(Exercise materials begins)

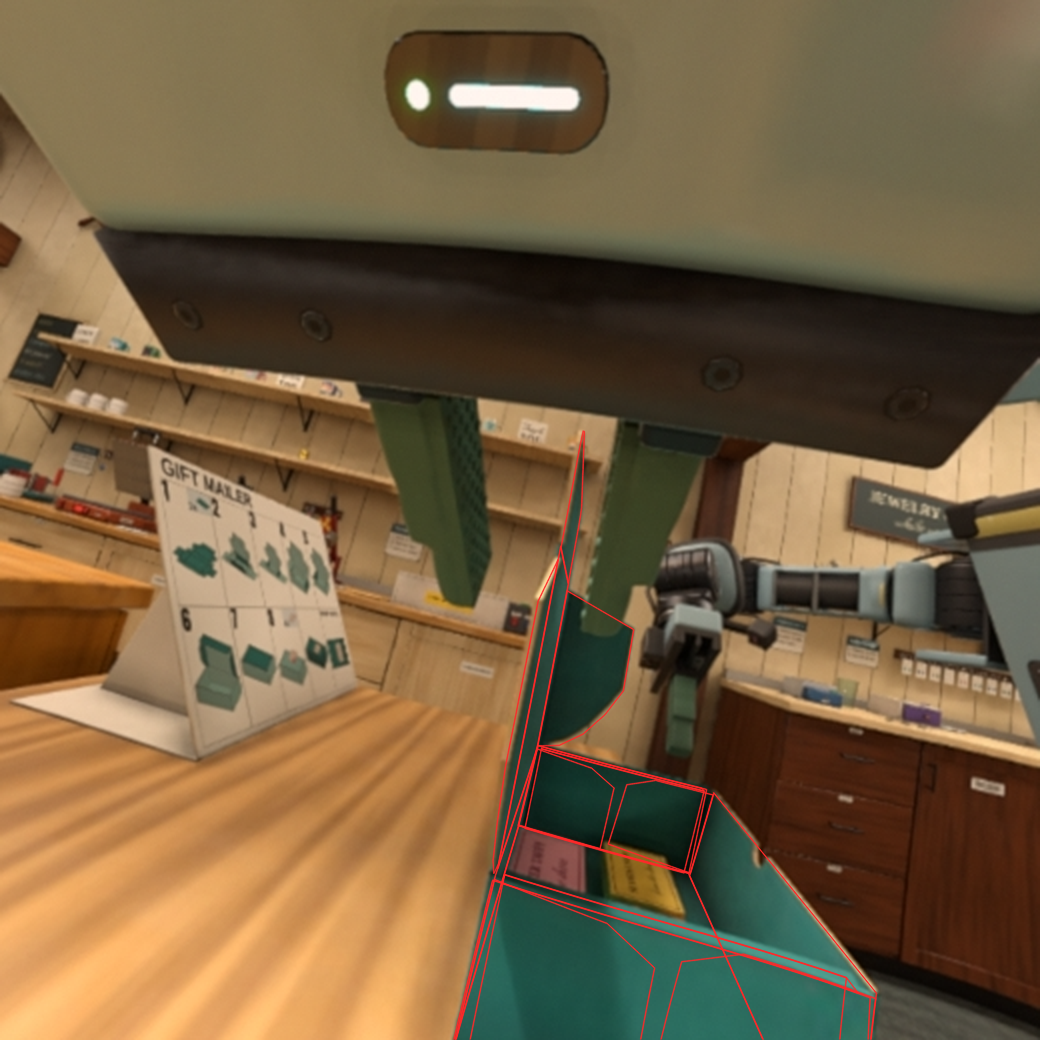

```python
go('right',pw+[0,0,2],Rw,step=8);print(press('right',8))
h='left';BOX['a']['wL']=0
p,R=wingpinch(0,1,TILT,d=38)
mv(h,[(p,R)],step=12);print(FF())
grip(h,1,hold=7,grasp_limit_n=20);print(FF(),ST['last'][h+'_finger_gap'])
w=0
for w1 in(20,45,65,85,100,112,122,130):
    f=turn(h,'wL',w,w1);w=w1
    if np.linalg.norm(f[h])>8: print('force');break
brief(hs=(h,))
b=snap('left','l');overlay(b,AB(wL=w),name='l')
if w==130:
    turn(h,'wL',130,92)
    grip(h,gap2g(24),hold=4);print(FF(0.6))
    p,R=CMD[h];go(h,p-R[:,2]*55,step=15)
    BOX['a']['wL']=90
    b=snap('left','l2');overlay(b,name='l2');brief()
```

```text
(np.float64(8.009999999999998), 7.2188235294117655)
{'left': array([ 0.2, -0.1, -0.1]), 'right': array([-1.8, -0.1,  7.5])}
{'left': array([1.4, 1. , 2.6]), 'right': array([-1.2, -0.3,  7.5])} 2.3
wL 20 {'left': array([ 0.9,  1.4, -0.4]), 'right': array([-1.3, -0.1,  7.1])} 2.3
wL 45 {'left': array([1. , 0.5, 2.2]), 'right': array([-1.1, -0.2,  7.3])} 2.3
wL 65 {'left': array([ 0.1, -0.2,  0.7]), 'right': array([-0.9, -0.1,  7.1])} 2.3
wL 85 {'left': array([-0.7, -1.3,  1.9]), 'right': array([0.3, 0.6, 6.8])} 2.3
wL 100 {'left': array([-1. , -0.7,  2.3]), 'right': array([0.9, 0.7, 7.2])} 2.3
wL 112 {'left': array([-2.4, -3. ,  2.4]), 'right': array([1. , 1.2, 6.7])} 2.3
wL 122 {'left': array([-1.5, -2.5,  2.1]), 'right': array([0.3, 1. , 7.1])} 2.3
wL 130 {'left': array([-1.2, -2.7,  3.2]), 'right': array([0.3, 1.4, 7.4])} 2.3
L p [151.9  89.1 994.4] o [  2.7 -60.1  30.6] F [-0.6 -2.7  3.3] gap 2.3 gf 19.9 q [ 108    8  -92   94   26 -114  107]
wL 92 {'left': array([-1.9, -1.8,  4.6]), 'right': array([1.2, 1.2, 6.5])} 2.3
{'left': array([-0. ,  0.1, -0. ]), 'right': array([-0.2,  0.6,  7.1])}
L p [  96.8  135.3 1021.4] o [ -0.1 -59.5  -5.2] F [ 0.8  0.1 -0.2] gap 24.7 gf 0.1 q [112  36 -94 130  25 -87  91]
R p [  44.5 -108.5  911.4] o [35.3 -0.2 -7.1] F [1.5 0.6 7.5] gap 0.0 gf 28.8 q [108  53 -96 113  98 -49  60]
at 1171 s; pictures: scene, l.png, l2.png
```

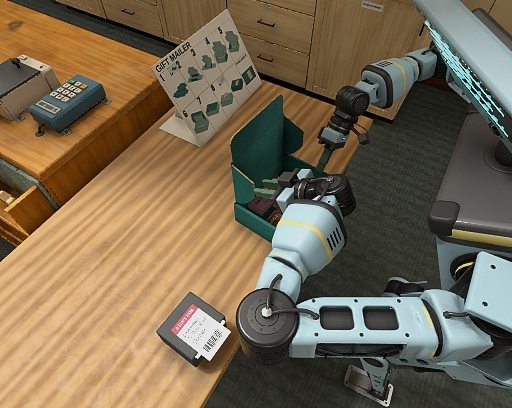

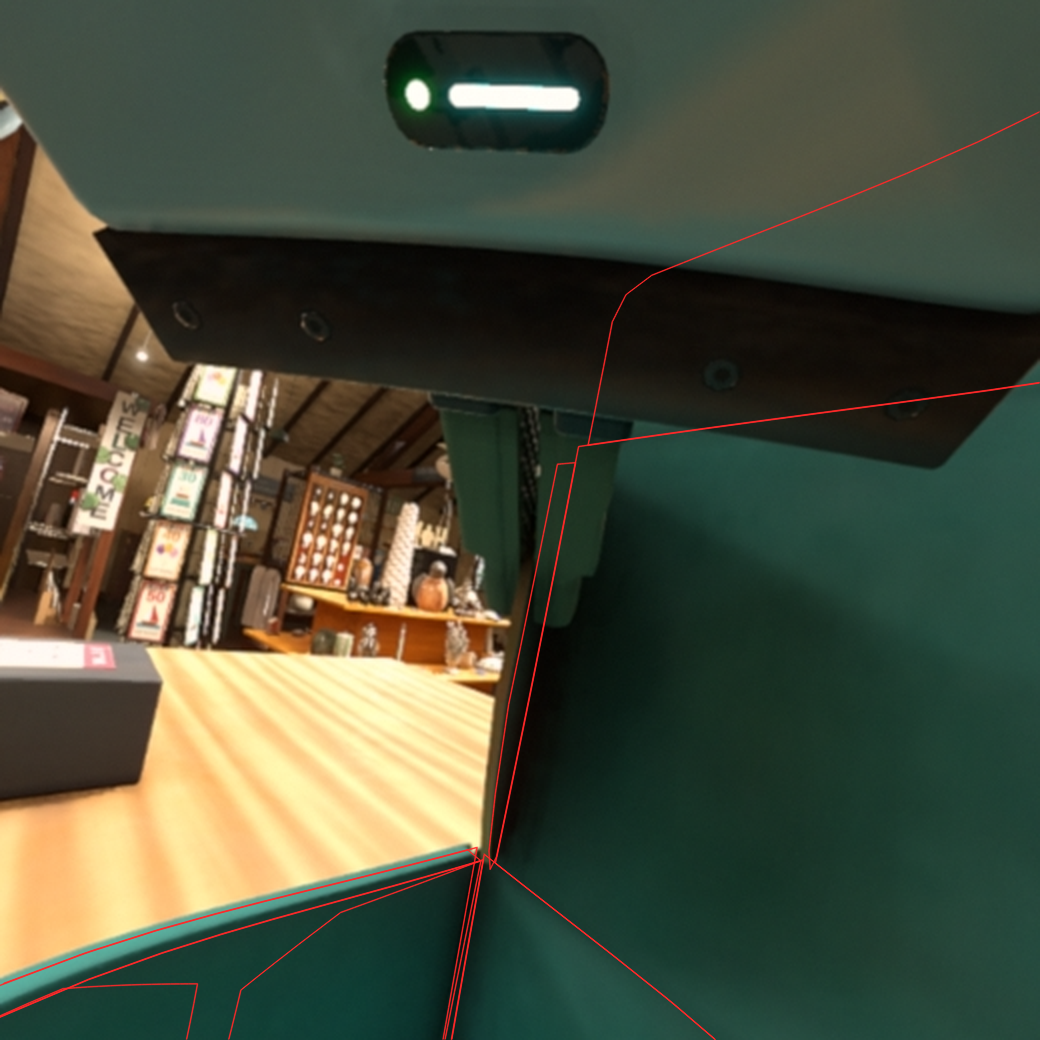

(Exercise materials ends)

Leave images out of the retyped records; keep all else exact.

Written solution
```python
go('right',pw+[0,0,2],Rw,step=8);print(press('right',8))
h='left';BOX['a']['wL']=0
p,R=wingpinch(0,1,TILT,d=38)
mv(h,[(p,R)],step=12);print(FF())
grip(h,1,hold=7,grasp_limit_n=20);print(FF(),ST['last'][h+'_finger_gap'])
w=0
for w1 in(20,45,65,85,100,112,122,130):
    f=turn(h,'wL',w,w1);w=w1
    if np.linalg.norm(f[h])>8: print('force');break
brief(hs=(h,))
b=snap('left','l');overlay(b,AB(wL=w),name='l')
if w==130:
    turn(h,'wL',130,92)
    grip(h,gap2g(24),hold=4);print(FF(0.6))
    p,R=CMD[h];go(h,p-R[:,2]*55,step=15)
    BOX['a']['wL']=90
    b=snap('left','l2');overlay(b,name='l2');brief()
```

```text
(np.float64(8.009999999999998), 7.2188235294117655)
{'left': array([ 0.2, -0.1, -0.1]), 'right': array([-1.8, -0.1,  7.5])}
{'left': array([1.4, 1. , 2.6]), 'right': array([-1.2, -0.3,  7.5])} 2.3
wL 20 {'left': array([ 0.9,  1.4, -0.4]), 'right': array([-1.3, -0.1,  7.1])} 2.3
wL 45 {'left': array([1. , 0.5, 2.2]), 'right': array([-1.1, -0.2,  7.3])} 2.3
wL 65 {'left': array([ 0.1, -0.2,  0.7]), 'right': array([-0.9, -0.1,  7.1])} 2.3
wL 85 {'left': array([-0.7, -1.3,  1.9]), 'right': array([0.3, 0.6, 6.8])} 2.3
wL 100 {'left': array([-1. , -0.7,  2.3]), 'right': array([0.9, 0.7, 7.2])} 2.3
wL 112 {'left': array([-2.4, -3. ,  2.4]), 'right': array([1. , 1.2, 6.7])} 2.3
wL 122 {'left': array([-1.5, -2.5,  2.1]), 'right': array([0.3, 1. , 7.1])} 2.3
wL 130 {'left': array([-1.2, -2.7,  3.2]), 'right': array([0.3, 1.4, 7.4])} 2.3
L p [151.9  89.1 994.4] o [  2.7 -60.1  30.6] F [-0.6 -2.7  3.3] gap 2.3 gf 19.9 q [ 108    8  -92   94   26 -114  107]
wL 92 {'left': array([-1.9, -1.8,  4.6]), 'right': array([1.2, 1.2, 6.5])} 2.3
{'left': array([-0. ,  0.1, -0. ]), 'right': array([-0.2,  0.6,  7.1])}
L p [  96.8  135.3 1021.4] o [ -0.1 -59.5  -5.2] F [ 0.8  0.1 -0.2] gap 24.7 gf 0.1 q [112  36 -94 130  25 -87  91]
R p [  44.5 -108.5  911.4] o [35.3 -0.2 -7.1] F [1.5 0.6 7.5] gap 0.0 gf 28.8 q [108  53 -96 113  98 -49  60]
at 1171 s; pictures: scene, l.png, l2.png
```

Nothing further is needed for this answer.